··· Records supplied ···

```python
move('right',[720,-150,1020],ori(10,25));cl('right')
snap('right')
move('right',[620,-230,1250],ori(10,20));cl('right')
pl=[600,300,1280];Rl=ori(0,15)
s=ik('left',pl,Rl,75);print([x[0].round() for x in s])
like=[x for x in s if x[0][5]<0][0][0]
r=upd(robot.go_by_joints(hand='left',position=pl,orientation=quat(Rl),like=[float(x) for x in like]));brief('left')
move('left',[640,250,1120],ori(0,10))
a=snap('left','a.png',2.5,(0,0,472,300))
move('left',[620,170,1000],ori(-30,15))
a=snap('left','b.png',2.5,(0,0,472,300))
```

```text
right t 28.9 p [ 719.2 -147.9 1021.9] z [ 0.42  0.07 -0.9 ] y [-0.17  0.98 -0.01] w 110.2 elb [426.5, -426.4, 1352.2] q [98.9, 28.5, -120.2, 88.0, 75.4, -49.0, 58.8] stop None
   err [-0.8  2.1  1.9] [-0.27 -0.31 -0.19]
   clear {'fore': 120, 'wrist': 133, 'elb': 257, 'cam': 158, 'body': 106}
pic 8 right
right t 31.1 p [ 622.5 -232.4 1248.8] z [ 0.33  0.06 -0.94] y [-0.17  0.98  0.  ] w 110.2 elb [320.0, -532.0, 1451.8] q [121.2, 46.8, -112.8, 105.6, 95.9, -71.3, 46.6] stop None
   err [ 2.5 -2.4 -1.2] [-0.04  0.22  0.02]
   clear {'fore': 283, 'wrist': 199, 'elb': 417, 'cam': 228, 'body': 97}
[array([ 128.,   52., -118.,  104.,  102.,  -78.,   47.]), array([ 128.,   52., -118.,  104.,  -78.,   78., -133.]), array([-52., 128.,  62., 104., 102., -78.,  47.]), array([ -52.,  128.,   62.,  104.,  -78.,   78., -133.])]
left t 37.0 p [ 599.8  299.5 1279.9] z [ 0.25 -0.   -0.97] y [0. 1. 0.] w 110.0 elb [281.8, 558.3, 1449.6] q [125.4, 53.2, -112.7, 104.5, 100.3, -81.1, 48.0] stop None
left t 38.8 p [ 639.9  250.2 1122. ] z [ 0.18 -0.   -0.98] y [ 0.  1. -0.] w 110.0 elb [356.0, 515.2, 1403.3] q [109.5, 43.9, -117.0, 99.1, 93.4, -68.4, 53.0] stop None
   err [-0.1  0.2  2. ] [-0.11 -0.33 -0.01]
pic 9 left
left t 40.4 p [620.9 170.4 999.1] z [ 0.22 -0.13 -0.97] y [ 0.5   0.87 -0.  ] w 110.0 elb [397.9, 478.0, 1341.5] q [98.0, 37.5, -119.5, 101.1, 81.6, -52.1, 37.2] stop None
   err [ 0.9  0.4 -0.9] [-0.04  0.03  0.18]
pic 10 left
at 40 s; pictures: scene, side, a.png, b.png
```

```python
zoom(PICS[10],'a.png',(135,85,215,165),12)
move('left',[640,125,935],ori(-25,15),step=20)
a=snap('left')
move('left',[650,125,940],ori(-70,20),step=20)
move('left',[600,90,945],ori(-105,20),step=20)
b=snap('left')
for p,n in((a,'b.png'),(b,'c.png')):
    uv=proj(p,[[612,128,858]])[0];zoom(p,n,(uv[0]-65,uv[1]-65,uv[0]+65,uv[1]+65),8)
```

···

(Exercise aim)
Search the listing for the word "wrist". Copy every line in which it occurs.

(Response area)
   clear {'fore': 120, 'wrist': 133, 'elb': 257, 'cam': 158, 'body': 106}
   clear {'fore': 283, 'wrist': 199, 'elb': 417, 'cam': 228, 'body': 97}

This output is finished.